Saturday, 11 April 2015

The Force of Law


At last, some sense in legal philosophy. With circular and already-answered-from-the-start discussions for decades about whether a quest in understanding the nature of law—i.e. what is law?—should include coercion, it is The Force of Law that reignites the enquiry long ago thought to be settled. Schauer has two intertwined claims: a) that law is commonly and valuably coercive; and b) a challenge to a prevalent mode of jurisprudence inquiry.
 
 

With regards the former, Schauer tells us that “[l]aw makes us do things we do not want to do […] [and] unlike morality and etiquette, possesses the resources to compel compliance in ways that other normative systems do not […]. [For instance], the law has sanctions at its disposal that are systematic, often severe, and highly salient. The legal system can put us in prison, take our money, and in some places even flog us and kill us”. But, for over fifty years legal theory, following H.L.A. Hart has made an assumption that law cannot be identified with force. Indeed, “[t]he theory of law as coercive order meets at the outset with the objection that there are varieties of law found in all systems which, in three principal respects, do not fit this description.” Therein, an opinion translated into dogma: law may refer to coercion but it does not need to by default—i.e. coercion is not a necessary condition for law to be.

Schauer agrees that “noncoercive law both can and does exist.” That is not the issue he intends to unravel in The Fore of Law. However, because we currently understand in legal philosophy that coercion is not a necessary condition for law to be, and legal philosophy seems to be interested only in those features in law that are considered essential, “coercion loses its philosophical or theoretical interest in explaining the nature of law”. And that is Schauer’s second claim, that legal philosophy or legal theory should not be limited to search for essential features, elements, or components.

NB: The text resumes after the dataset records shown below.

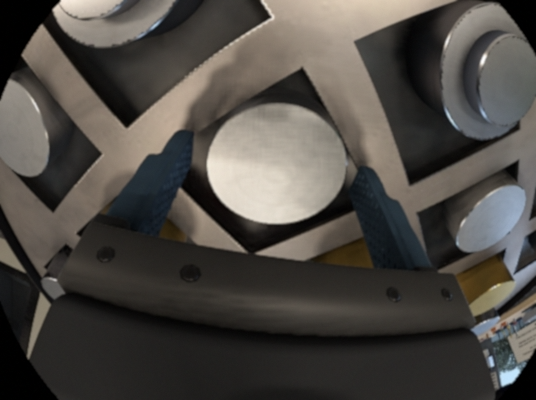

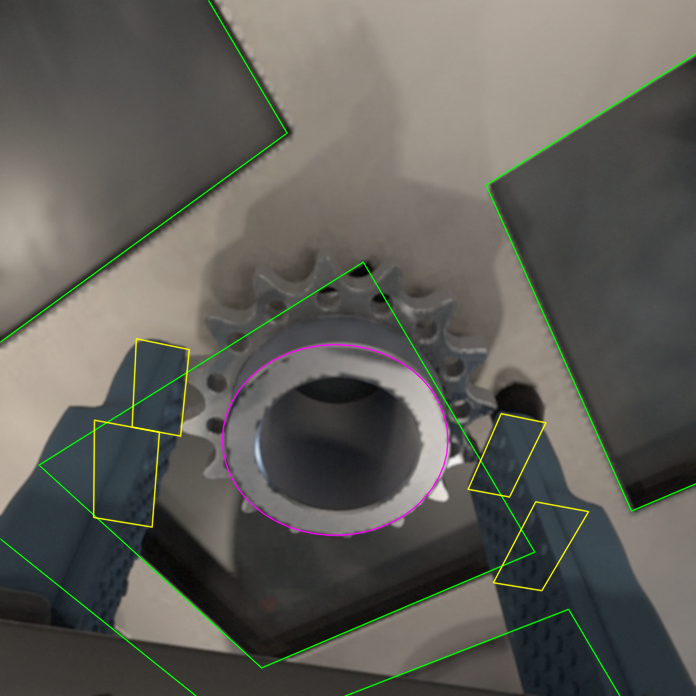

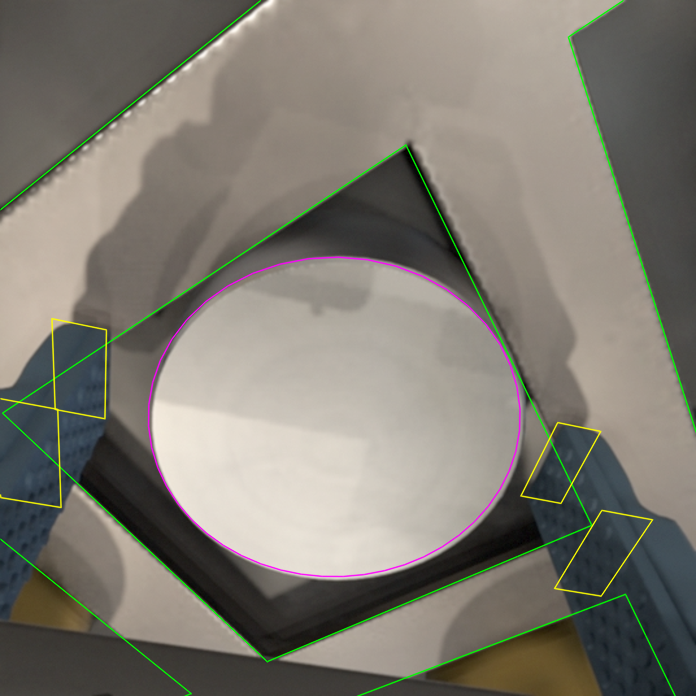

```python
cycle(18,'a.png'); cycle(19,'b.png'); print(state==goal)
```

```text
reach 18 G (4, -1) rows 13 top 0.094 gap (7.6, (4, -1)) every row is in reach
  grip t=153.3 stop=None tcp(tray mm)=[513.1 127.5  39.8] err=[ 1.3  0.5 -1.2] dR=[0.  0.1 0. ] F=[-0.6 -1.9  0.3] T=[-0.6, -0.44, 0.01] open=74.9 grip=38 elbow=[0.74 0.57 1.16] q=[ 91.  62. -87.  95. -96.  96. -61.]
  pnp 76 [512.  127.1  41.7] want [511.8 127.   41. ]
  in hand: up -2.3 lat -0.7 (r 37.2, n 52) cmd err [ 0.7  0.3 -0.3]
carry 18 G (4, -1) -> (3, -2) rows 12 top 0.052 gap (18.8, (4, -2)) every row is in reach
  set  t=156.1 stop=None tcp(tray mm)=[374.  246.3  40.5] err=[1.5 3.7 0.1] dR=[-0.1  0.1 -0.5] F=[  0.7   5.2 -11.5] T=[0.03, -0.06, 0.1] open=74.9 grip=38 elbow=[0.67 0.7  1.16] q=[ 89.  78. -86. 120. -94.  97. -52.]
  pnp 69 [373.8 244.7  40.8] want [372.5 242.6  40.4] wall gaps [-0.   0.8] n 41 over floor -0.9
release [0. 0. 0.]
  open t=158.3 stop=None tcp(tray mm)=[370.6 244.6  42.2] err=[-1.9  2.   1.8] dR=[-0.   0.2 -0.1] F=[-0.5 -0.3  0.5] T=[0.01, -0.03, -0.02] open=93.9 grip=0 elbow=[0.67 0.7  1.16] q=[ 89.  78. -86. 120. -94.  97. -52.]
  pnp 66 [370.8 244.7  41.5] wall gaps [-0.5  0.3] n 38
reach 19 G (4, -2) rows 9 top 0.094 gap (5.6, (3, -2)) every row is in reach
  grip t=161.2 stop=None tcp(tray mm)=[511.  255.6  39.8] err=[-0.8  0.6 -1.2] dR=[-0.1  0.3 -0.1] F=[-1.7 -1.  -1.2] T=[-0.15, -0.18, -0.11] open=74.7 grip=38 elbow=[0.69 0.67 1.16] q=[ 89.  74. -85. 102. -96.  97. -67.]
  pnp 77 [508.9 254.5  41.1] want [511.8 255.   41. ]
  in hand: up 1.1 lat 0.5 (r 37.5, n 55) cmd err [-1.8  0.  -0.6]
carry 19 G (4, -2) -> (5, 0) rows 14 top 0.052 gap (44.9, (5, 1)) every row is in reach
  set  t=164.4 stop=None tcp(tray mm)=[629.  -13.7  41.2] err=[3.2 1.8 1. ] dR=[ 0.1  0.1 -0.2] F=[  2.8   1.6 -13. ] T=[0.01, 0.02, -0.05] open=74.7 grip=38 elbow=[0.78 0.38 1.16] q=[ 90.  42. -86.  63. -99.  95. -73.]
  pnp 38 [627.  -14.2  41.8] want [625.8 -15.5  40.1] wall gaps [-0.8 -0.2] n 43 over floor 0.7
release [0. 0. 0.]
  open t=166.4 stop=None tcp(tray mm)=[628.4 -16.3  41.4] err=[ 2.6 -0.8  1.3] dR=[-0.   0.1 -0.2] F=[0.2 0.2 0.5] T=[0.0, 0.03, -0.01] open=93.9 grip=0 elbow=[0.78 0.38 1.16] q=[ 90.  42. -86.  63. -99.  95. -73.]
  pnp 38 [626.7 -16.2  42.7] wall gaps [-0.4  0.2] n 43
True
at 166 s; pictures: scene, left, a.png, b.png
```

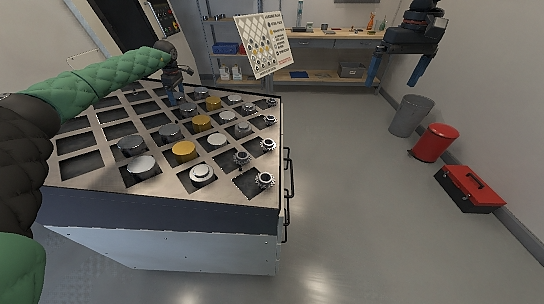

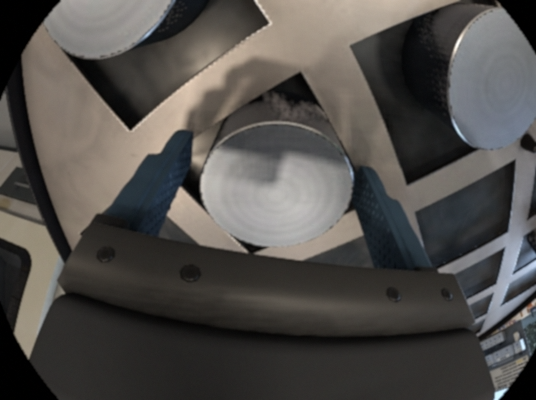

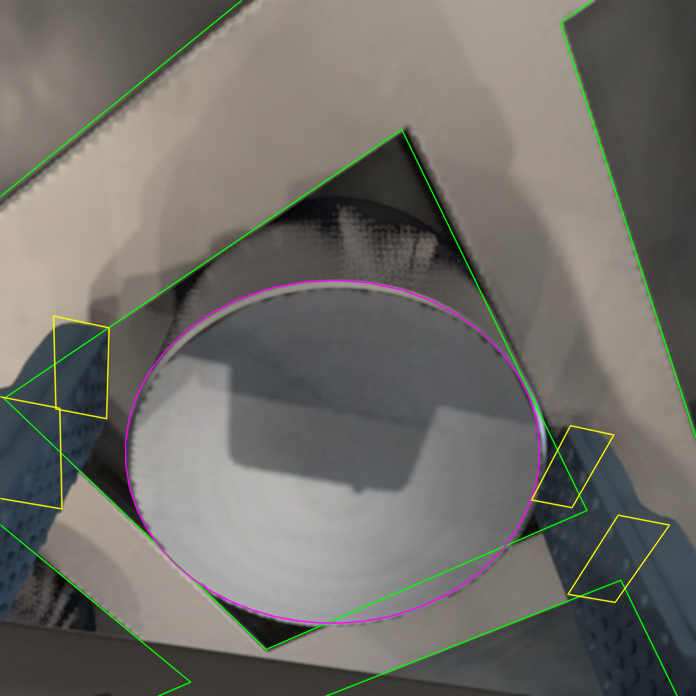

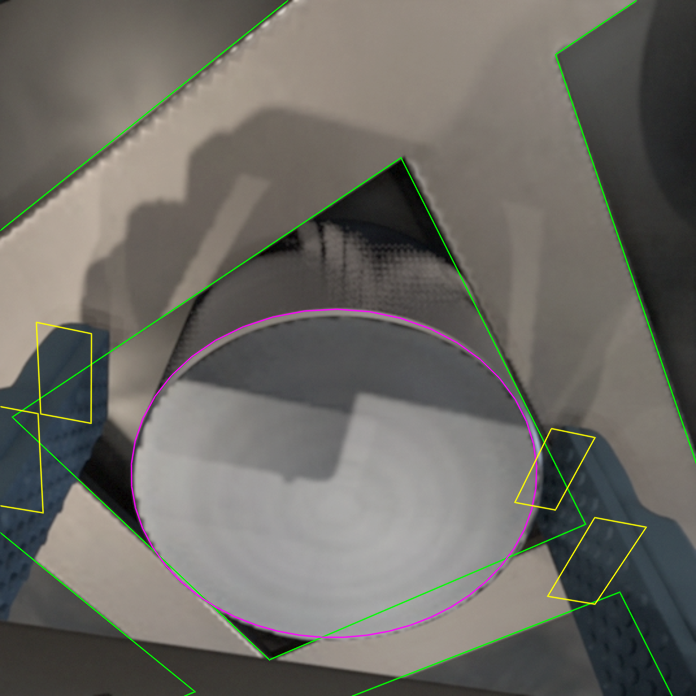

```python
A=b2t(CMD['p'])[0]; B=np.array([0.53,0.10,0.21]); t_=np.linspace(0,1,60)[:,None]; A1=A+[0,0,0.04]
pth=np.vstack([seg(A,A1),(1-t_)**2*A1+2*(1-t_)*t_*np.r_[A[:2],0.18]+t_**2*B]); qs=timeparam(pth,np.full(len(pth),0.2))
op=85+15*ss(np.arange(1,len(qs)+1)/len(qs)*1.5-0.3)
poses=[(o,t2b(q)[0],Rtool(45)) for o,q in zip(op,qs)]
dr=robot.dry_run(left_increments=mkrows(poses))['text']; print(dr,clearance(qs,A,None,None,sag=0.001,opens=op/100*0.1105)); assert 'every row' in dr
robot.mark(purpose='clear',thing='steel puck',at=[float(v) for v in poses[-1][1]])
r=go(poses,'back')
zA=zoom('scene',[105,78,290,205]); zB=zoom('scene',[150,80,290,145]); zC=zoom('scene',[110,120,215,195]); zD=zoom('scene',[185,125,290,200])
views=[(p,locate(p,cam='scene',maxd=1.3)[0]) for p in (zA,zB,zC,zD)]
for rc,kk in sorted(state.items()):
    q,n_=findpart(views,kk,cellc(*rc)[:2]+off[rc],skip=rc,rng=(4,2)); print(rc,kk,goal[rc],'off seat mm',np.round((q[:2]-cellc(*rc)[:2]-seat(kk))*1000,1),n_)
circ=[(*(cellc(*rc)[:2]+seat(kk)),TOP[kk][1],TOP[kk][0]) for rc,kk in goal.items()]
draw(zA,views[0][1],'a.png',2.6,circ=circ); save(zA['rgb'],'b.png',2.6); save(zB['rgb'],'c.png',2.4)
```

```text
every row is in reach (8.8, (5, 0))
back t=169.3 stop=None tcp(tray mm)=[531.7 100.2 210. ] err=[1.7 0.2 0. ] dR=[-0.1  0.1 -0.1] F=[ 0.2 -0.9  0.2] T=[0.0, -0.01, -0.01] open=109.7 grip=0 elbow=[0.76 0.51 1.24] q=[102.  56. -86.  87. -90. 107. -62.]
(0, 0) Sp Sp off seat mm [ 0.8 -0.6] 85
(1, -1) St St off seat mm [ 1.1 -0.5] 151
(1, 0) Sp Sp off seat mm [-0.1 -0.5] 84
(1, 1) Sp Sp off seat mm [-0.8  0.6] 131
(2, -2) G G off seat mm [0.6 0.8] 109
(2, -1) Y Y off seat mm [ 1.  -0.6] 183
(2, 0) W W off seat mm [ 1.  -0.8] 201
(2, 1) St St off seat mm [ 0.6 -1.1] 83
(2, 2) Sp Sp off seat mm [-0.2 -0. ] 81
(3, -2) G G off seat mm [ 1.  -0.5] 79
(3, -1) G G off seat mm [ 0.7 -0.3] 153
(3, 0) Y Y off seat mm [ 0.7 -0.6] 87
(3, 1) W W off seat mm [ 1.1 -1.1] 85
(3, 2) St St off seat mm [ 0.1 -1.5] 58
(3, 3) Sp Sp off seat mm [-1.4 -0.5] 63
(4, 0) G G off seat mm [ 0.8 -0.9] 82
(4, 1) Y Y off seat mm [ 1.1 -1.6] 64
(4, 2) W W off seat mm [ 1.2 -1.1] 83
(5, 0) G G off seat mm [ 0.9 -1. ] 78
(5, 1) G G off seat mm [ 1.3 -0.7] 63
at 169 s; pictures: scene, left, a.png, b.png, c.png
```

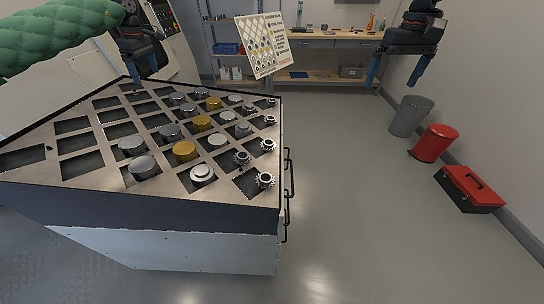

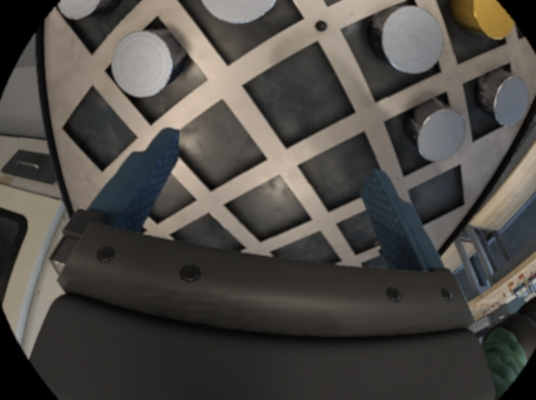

There are already voices against Schauer’s attempt to reintroduce coercion as a more starring character within law. In his latest paper, Leslie Green “addresses the question of the relationship between law and coercive force”. Green makes, against Frederick Schauer’s claims in his book, The Force of Law, the following points:

“(a) The force of law consists in three things, not one: the imposition of duties, the use of coercion, and the exercise of social power
; (b) Even if coercion is not part of the concept of law, coercion is connected to law in a variety of ways. These are amply recognized in contemporary jurisprudence; [and] (c) We cannot determine how important coercion is to the efficacy of law until we know what counts as coercive force. This question is not a matter for empirical generalization or bare stipulation. It requires an explanation of the concept of coercion. […] Before we can count we need to know that what counts as what. Counting—as is a matter of identifying necessary and sufficient conditions.”
 
 
Despite the apparent disagreements, the focus of this literature, however, is largely on the question of the justifiability of including coercion amongst the elements to be studied when referring to the nature of law. There is a huge literature on the elements that constitute the law. Within this literature, and in particular since Hart’s The Concept of Law, coercion in not central to this study. To be more precise, coercion is only briefly noted as a potential, additional and apparently optional element in this literature, rather than being subject to detailed analysis.